Single by Pusha T
- Released: November 19, 2014
- Recorded: 2013
- Genre: Hip hop
- Length: 2:51
- Label: GOOD; Def Jam;
- Songwriter(s): Terrence Thornton
- Producer(s): Kanye West

Pusha T singles chronology
| "Numbers on the Boards" (2013) | "Lunch Money" (2014) |  |

= Lunch Money (song) =

"Lunch Money" is a song by American rapper Pusha T, and is produced by Kanye West. On November 19, 2014, the song was officially released as the album's first official single by G.O.O.D. Music and Def Jam Recordings. On December 16, 2014, the music video was released for "Lunch Money"; it was directed by Emil Nava.

== Music video ==
The music video for "Lunch Money" was directed by Emil Nava. In the video, a sting operation unveils a ton of unexpected surveillance footage.
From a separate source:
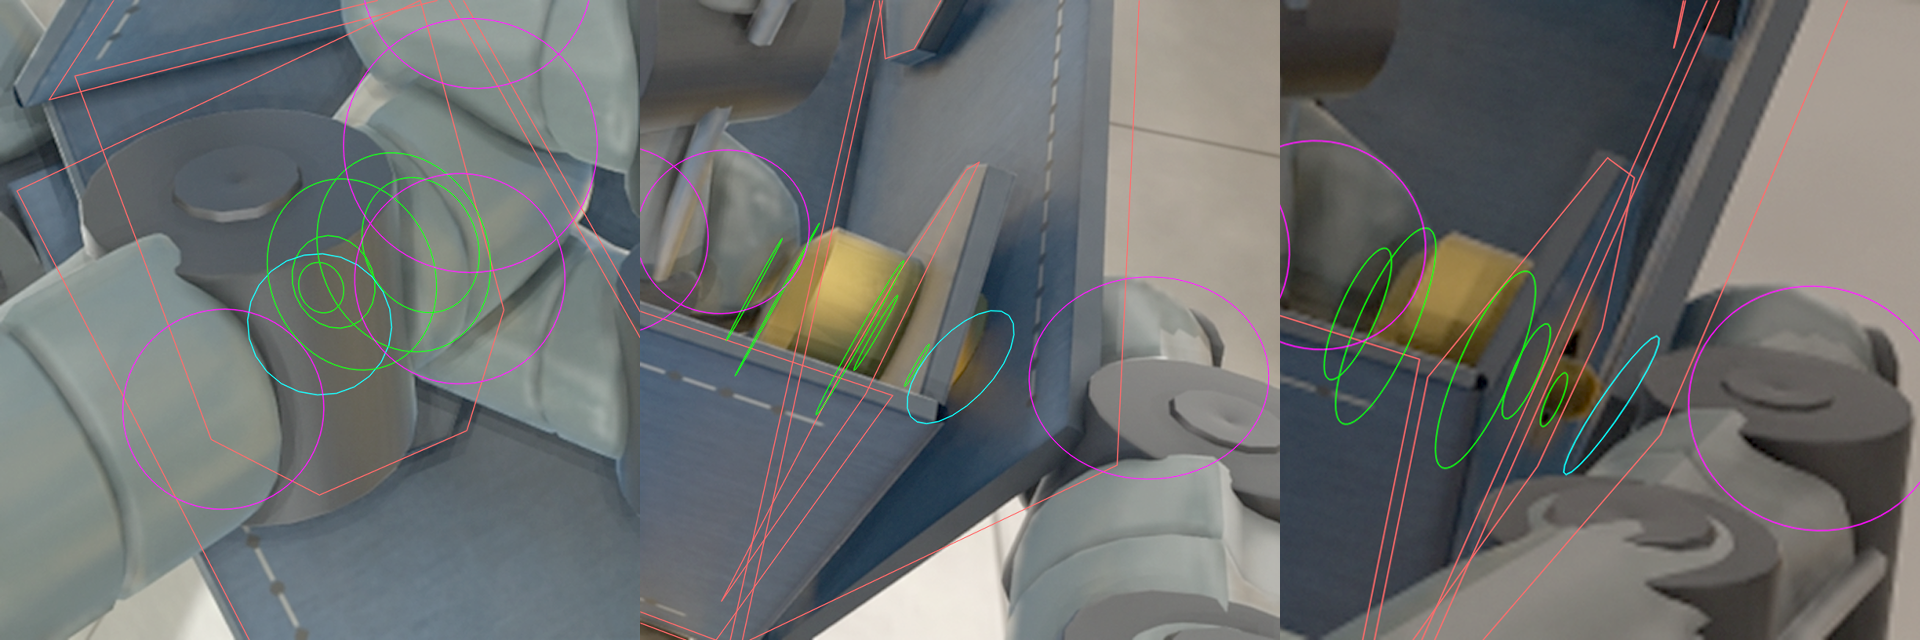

The footage mixes moments of dancers having fun with eerie shots.

== Track listing ==

| No. | Title | Writer(s) | Producer | Length |
|---|---|---|---|---|
| 1. | "Lunch Money" | Thornton; Kanye West; | Kanye West; | 2:51 |

== Critical and commercial reception ==
The track picked up praise from publications such as Rolling Stone, with the song described as having a "druggy, psychedelic haze" to it.